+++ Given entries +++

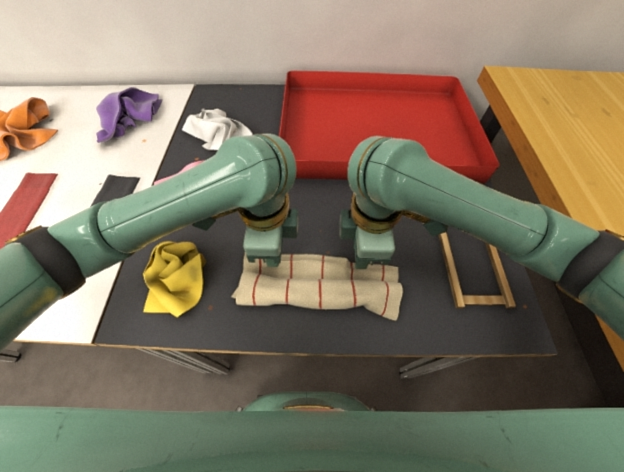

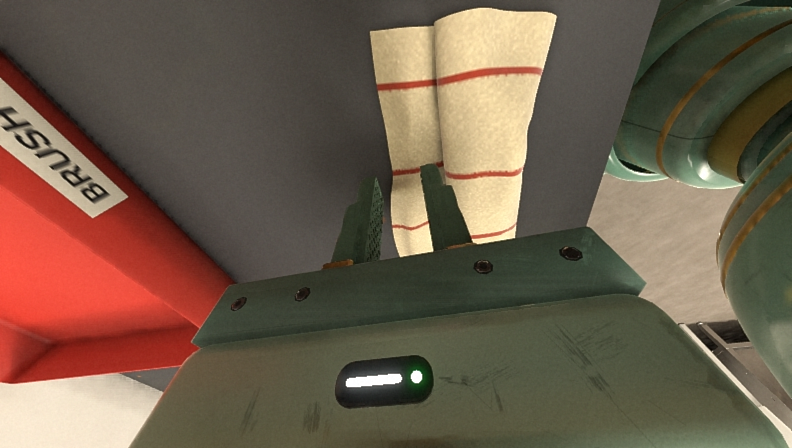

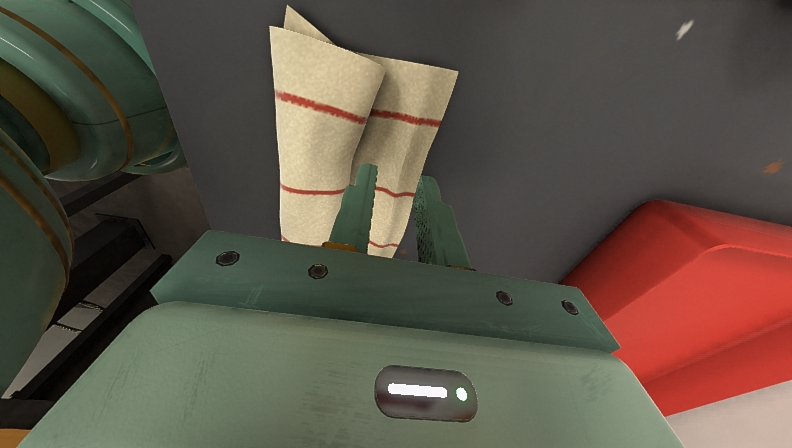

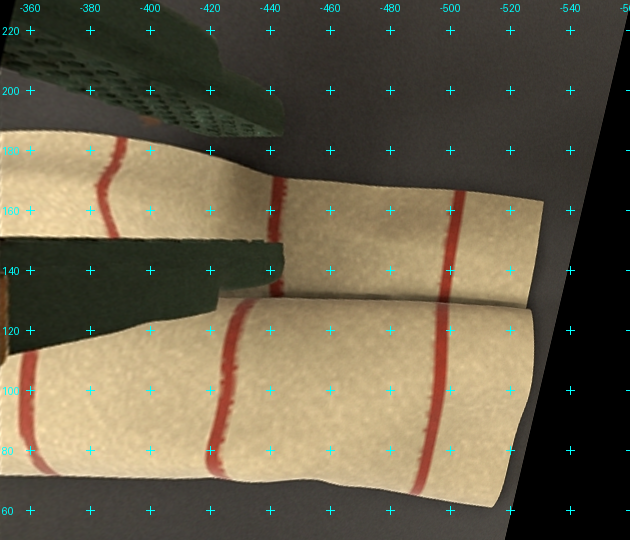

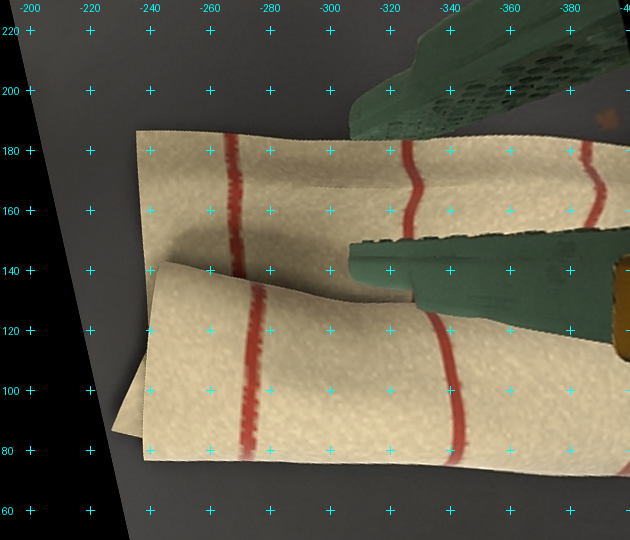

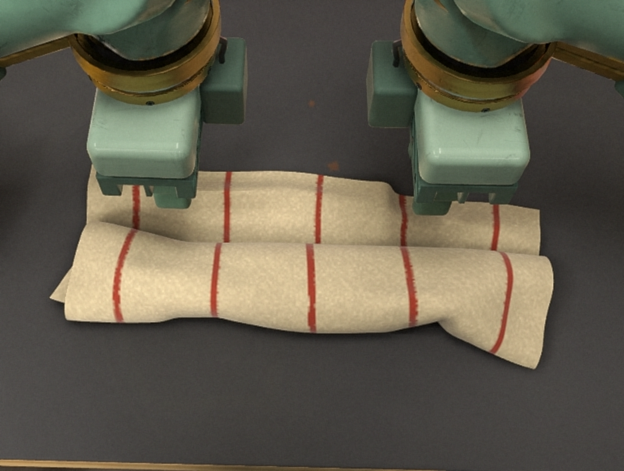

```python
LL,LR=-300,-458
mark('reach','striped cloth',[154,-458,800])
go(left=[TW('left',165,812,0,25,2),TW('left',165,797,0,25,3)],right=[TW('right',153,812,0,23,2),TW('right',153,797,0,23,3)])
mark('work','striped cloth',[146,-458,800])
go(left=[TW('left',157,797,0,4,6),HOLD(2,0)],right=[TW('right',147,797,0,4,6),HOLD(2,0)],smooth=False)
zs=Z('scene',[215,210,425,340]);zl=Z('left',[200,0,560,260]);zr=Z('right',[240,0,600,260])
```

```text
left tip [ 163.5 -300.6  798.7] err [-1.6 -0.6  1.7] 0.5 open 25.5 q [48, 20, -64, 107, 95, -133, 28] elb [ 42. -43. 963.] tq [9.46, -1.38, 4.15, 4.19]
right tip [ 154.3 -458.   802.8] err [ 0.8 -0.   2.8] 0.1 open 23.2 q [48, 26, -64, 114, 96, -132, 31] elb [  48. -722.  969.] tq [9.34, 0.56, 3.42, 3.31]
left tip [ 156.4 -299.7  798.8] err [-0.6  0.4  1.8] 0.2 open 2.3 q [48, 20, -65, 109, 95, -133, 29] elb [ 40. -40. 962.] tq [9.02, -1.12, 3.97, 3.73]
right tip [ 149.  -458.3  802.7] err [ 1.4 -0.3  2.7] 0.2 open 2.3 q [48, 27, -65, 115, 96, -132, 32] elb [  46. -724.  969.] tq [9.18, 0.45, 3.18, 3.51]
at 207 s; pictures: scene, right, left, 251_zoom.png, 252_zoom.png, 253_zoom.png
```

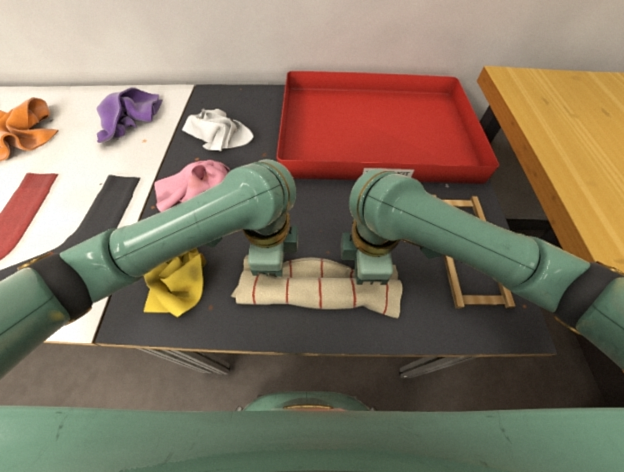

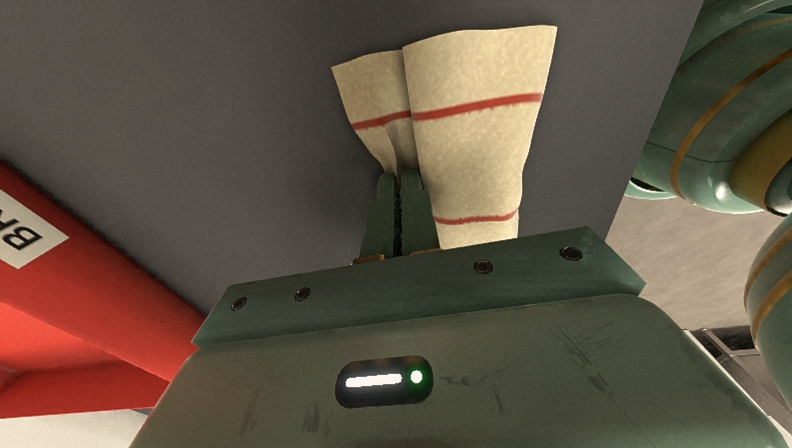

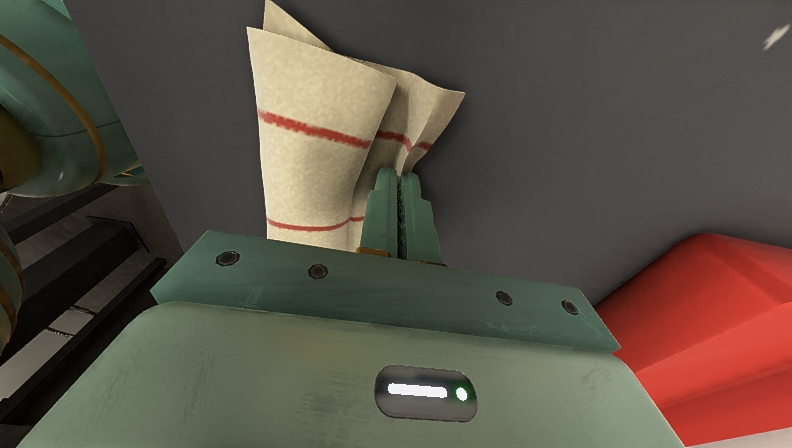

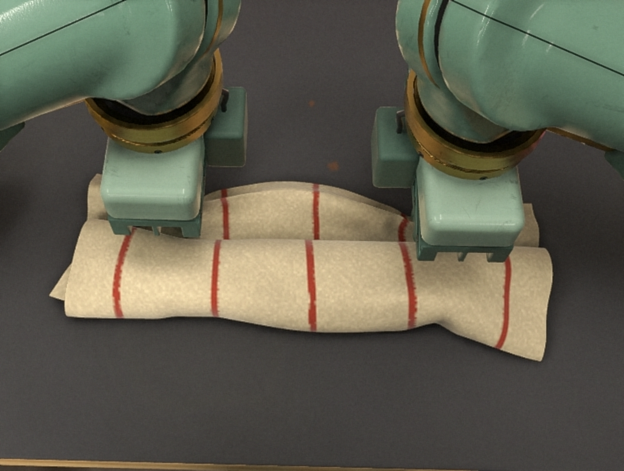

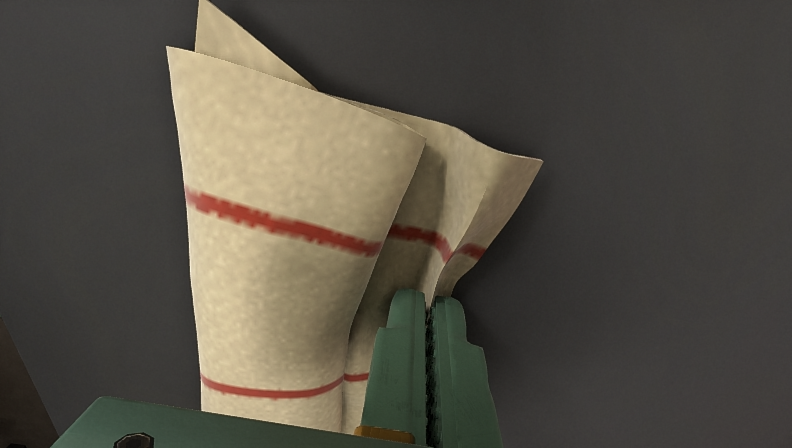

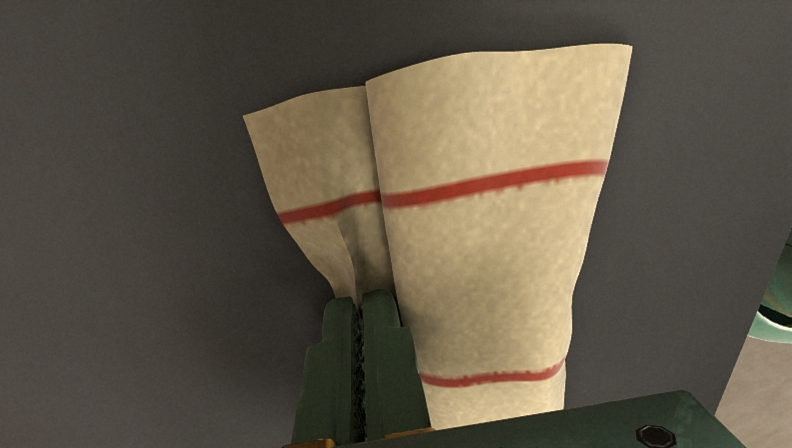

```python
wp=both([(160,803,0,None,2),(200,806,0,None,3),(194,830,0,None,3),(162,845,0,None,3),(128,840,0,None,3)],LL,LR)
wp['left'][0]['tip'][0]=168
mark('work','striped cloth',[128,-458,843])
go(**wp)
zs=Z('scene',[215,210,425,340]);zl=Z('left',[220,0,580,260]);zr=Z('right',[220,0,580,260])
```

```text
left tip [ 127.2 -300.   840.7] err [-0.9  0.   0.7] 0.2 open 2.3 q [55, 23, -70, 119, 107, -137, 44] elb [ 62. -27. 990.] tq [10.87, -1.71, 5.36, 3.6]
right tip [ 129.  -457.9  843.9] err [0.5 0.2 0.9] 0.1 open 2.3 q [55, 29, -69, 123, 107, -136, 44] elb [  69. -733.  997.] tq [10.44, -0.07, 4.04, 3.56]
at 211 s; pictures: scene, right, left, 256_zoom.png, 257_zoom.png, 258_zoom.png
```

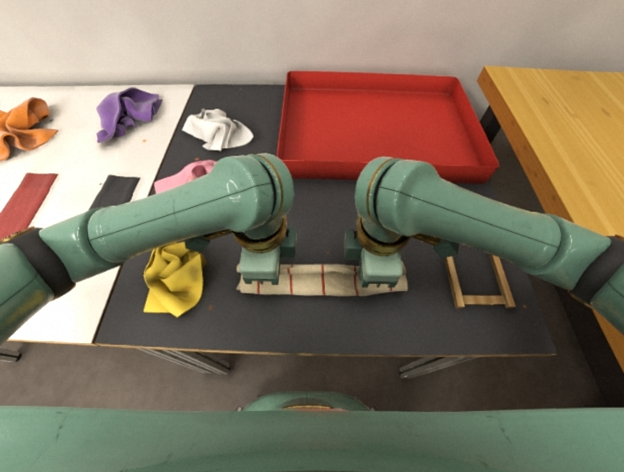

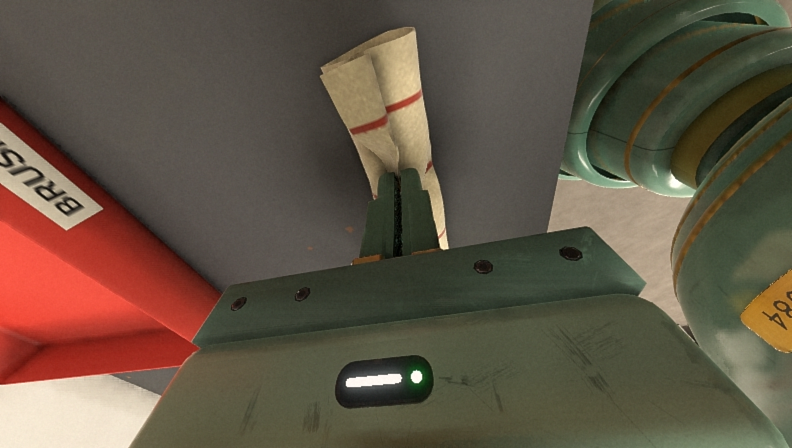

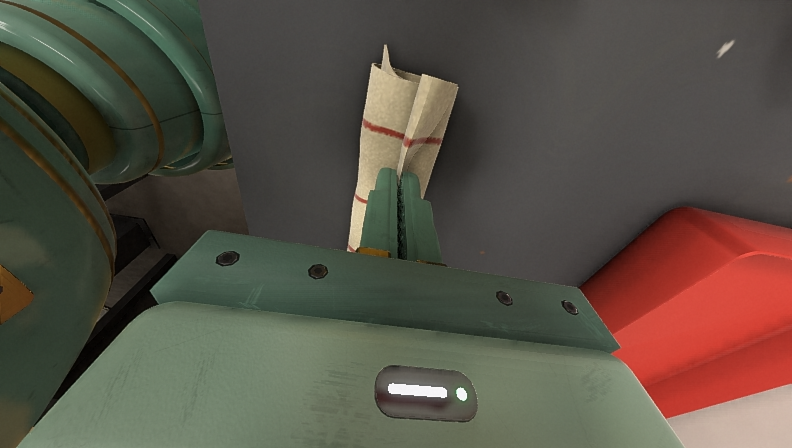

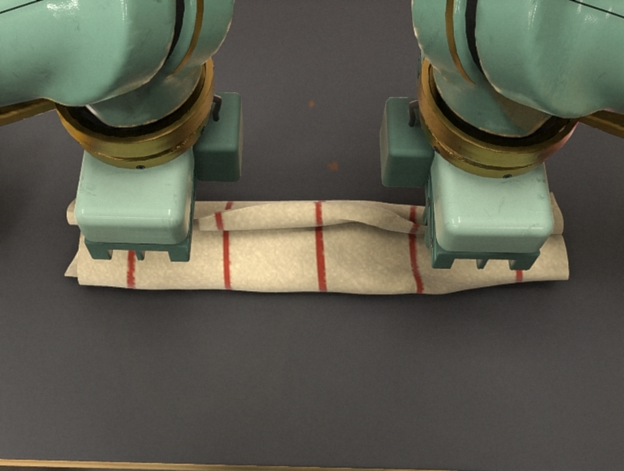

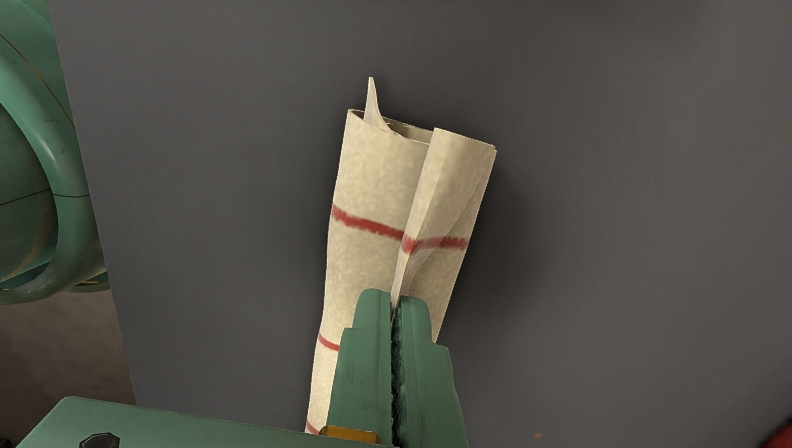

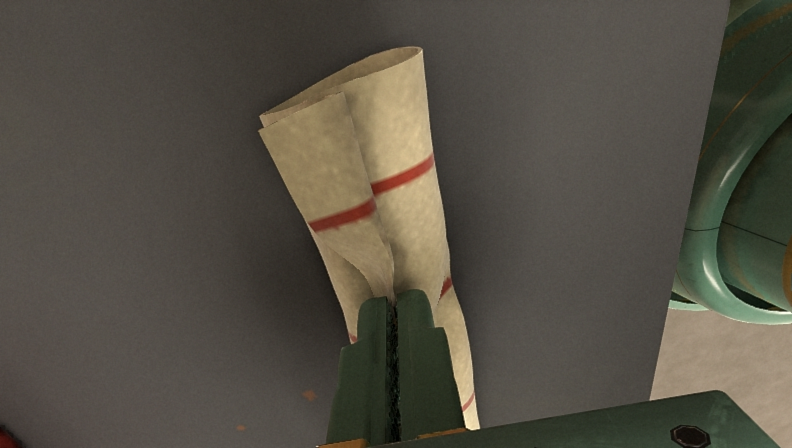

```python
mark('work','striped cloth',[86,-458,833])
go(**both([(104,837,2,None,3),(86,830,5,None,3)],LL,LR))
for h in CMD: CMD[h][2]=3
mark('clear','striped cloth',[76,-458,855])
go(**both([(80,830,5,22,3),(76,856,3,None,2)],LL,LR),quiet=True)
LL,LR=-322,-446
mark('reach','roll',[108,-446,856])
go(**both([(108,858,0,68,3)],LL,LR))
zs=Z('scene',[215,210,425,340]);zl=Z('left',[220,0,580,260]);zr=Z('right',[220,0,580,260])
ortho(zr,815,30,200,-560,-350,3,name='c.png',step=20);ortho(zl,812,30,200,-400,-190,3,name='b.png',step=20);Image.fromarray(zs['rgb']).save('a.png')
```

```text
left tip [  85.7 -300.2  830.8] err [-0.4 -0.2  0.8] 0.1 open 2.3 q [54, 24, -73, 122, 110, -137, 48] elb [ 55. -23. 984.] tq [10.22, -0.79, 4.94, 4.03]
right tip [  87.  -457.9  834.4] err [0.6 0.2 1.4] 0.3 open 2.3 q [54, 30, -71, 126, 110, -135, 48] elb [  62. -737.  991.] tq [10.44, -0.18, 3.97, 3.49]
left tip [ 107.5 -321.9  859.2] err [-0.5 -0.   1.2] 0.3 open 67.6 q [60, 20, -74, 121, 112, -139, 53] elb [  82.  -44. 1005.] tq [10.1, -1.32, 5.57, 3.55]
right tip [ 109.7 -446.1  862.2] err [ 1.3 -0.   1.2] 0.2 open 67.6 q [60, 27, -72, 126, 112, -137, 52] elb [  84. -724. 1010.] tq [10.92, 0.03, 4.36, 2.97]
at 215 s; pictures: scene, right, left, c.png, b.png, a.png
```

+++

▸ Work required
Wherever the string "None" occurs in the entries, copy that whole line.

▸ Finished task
wp=both([(160,803,0,None,2),(200,806,0,None,3),(194,830,0,None,3),(162,845,0,None,3),(128,840,0,None,3)],LL,LR)
go(**both([(104,837,2,None,3),(86,830,5,None,3)],LL,LR))
go(**both([(80,830,5,22,3),(76,856,3,None,2)],LL,LR),quiet=True)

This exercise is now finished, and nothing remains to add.